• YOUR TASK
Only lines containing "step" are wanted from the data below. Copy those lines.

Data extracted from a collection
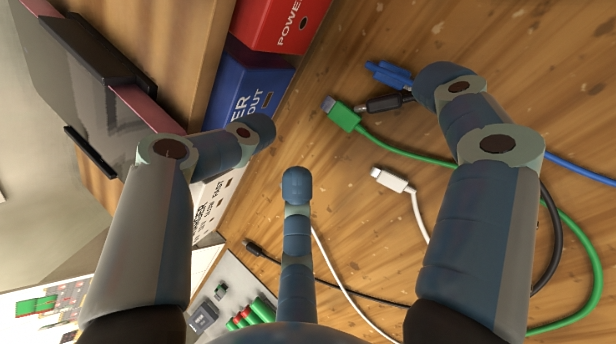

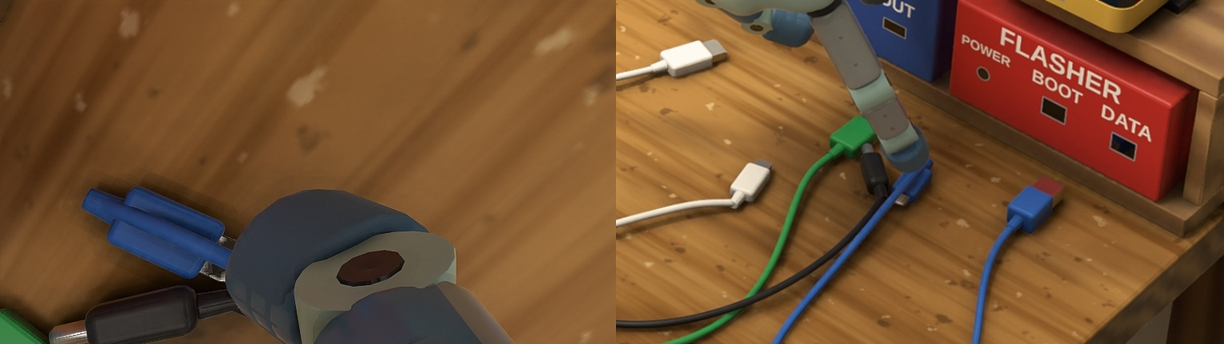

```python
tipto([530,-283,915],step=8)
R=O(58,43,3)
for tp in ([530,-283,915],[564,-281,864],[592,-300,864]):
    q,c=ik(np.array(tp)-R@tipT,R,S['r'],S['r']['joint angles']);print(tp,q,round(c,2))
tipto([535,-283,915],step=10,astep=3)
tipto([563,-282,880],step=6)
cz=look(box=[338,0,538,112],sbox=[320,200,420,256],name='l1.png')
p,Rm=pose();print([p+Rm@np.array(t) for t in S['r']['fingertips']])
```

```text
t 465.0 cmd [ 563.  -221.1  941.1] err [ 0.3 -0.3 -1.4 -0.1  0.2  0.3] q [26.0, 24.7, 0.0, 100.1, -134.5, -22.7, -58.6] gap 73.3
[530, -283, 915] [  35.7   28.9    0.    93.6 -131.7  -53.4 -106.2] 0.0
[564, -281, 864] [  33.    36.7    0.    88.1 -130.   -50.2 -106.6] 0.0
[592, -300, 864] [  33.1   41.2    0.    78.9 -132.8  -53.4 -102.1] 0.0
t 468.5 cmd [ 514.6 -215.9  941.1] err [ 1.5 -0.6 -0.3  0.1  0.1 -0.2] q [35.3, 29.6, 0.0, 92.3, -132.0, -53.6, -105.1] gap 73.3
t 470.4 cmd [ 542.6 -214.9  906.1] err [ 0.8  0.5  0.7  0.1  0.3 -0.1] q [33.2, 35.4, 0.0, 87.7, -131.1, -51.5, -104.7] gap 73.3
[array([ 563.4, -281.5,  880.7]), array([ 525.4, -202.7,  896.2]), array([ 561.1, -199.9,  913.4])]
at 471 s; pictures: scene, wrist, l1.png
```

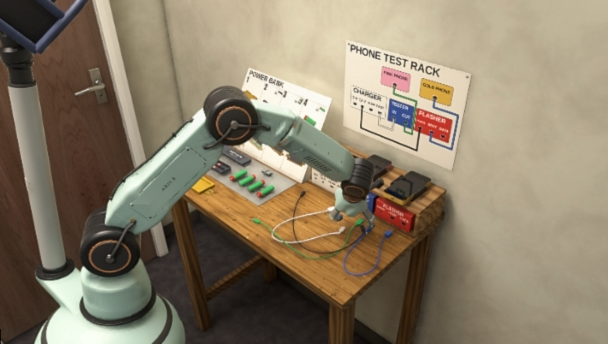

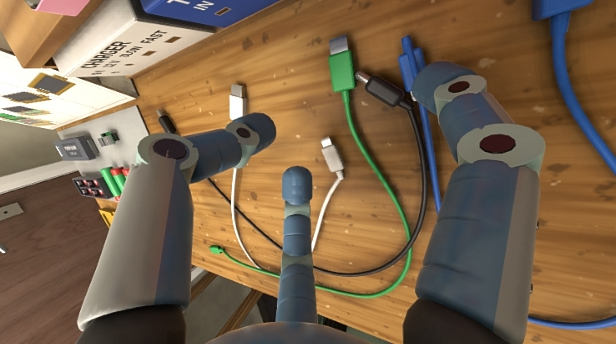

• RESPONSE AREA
tipto([530,-283,915],step=8)
tipto([535,-283,915],step=10,astep=3)
tipto([563,-282,880],step=6)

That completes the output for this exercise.